The building has been operating since 2019. It was designed by the Barcelona-based firm Addenda Architects and was the winning proposal in a global competition with 839 entries.

The architectural idea is simple and pure: a large glass volume that is divided internally into two levels. The upper floor is a concrete black box—an "Ark" that functions as an exhibition space. Without natural light and with controlled temperature, it protects the artworks and tells the story of the Bauhaus school during its years of operation in Dessau.

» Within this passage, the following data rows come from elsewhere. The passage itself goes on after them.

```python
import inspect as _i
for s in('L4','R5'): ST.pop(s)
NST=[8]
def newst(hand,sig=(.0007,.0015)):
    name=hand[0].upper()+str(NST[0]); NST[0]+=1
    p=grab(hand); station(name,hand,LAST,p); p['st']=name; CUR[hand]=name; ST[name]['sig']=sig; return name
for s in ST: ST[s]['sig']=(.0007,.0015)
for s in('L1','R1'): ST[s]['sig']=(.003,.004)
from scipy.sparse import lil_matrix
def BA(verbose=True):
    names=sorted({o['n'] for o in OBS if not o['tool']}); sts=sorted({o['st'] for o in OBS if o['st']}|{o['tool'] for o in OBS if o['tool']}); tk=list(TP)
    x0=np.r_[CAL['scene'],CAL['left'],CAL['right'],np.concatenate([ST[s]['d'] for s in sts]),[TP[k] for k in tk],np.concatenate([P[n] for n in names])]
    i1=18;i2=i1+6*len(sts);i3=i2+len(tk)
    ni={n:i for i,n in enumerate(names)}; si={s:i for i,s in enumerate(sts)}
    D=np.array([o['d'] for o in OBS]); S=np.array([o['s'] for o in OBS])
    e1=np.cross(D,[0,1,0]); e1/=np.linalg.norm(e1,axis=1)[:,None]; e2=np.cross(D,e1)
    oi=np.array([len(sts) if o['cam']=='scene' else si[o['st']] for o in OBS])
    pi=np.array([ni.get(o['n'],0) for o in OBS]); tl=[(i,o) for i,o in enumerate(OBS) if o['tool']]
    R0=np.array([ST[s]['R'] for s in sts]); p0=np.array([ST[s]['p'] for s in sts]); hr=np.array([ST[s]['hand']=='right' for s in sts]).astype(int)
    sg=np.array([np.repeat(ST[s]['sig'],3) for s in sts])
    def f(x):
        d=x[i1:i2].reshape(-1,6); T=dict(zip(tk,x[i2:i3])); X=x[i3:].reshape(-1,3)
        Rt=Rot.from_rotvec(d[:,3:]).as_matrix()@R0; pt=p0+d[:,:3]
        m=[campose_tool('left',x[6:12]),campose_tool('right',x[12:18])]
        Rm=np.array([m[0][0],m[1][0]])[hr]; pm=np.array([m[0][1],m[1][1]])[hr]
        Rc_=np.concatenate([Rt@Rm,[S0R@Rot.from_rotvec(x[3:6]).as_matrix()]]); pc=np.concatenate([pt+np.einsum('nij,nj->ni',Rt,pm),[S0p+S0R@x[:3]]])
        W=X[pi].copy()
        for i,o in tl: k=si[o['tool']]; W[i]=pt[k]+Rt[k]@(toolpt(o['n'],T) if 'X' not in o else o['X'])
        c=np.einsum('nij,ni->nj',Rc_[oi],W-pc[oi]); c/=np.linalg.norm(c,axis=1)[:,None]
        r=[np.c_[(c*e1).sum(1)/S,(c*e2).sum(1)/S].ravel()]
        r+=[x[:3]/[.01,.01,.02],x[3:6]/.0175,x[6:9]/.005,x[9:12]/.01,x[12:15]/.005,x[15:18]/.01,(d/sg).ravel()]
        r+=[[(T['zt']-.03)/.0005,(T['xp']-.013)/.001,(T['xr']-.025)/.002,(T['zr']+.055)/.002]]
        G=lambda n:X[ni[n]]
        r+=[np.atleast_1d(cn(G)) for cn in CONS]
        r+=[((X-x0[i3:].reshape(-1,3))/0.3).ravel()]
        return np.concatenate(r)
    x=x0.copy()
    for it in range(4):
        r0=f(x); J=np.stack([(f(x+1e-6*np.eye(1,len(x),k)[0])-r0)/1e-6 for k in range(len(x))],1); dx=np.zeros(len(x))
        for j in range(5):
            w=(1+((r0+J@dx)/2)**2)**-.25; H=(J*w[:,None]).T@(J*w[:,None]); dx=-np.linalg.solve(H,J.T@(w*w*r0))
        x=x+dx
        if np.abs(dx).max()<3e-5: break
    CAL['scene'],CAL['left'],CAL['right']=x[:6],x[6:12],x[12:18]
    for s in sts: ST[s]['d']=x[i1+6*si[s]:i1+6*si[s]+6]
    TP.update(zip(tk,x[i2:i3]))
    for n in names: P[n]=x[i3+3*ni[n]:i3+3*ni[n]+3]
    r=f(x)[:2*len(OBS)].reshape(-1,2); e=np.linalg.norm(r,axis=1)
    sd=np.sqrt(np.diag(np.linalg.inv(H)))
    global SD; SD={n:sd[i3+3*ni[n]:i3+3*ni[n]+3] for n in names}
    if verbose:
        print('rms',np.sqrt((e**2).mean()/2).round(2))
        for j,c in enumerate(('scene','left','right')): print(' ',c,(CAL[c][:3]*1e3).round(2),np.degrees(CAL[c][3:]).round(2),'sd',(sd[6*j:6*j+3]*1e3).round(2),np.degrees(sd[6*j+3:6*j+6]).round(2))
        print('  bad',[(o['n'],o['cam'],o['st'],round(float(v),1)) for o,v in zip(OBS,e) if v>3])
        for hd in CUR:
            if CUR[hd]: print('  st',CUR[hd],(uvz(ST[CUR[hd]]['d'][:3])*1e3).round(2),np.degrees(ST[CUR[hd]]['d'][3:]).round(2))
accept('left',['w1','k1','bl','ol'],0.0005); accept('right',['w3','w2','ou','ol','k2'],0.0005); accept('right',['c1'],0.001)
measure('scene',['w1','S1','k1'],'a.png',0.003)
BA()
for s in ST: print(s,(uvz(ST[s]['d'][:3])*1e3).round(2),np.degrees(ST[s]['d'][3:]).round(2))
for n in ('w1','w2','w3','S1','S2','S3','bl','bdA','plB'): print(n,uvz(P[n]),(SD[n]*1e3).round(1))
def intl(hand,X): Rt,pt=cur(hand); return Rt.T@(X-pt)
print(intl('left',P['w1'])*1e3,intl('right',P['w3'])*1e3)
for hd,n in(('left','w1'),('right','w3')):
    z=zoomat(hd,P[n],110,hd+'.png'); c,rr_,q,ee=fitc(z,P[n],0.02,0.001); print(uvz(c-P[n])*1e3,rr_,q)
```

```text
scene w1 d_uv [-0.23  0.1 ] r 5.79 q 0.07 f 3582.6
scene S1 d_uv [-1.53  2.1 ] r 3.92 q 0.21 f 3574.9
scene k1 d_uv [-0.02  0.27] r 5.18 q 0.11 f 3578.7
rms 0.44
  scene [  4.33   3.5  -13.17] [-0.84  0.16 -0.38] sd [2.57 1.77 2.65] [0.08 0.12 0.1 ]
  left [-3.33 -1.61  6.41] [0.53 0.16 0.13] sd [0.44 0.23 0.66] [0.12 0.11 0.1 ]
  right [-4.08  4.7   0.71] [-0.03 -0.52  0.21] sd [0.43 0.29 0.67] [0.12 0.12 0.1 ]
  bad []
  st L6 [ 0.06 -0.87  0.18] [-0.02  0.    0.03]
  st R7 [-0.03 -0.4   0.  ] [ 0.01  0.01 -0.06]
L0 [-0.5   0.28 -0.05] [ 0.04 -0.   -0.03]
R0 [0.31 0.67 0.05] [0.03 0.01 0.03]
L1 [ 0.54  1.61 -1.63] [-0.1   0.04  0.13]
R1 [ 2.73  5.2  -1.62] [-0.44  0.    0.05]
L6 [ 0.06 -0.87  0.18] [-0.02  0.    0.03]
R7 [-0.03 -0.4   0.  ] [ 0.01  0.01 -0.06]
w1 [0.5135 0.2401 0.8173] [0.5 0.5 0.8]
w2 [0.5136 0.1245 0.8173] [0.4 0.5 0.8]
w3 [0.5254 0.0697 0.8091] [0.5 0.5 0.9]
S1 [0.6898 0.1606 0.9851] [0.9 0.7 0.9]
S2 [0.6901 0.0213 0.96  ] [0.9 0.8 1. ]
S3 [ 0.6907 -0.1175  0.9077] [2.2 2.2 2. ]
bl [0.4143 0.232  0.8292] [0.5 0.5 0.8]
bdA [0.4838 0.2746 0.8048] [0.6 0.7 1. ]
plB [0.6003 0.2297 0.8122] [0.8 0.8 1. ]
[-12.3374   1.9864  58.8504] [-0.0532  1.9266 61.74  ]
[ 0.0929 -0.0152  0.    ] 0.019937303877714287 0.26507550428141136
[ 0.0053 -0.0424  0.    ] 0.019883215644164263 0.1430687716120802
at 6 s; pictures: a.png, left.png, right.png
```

The ground floor is called the "Agora." It's a large, open space roughly 50 meters long without columns, featuring an entrance, café, and shop. The remaining space has been deliberately left free. It's designed for events, presentations, temporary exhibitions, educational programs, or workshops. A space that gains meaning from people's participation in it.

This recalls the function of the portico of the Athens Conservatory and Despotopoulos's idea of connecting the ancient Agora with modern architecture. As my former teacher Yorgos Tzirtzilakis has aptly described it: the empty space that in Despotopoulos's work becomes public through people's use of it.

So too in the Museum in Dessau, the ground floor "Agora" gains meaning through coexistence. It opens onto the city and invites participation. It's the opposite of the "Ark" above, yet also its complement: then nourishes now, closed becomes open, and the past meets the present to build the future together.

A museum that doesn't just invite you to see it, but to live it and to take part.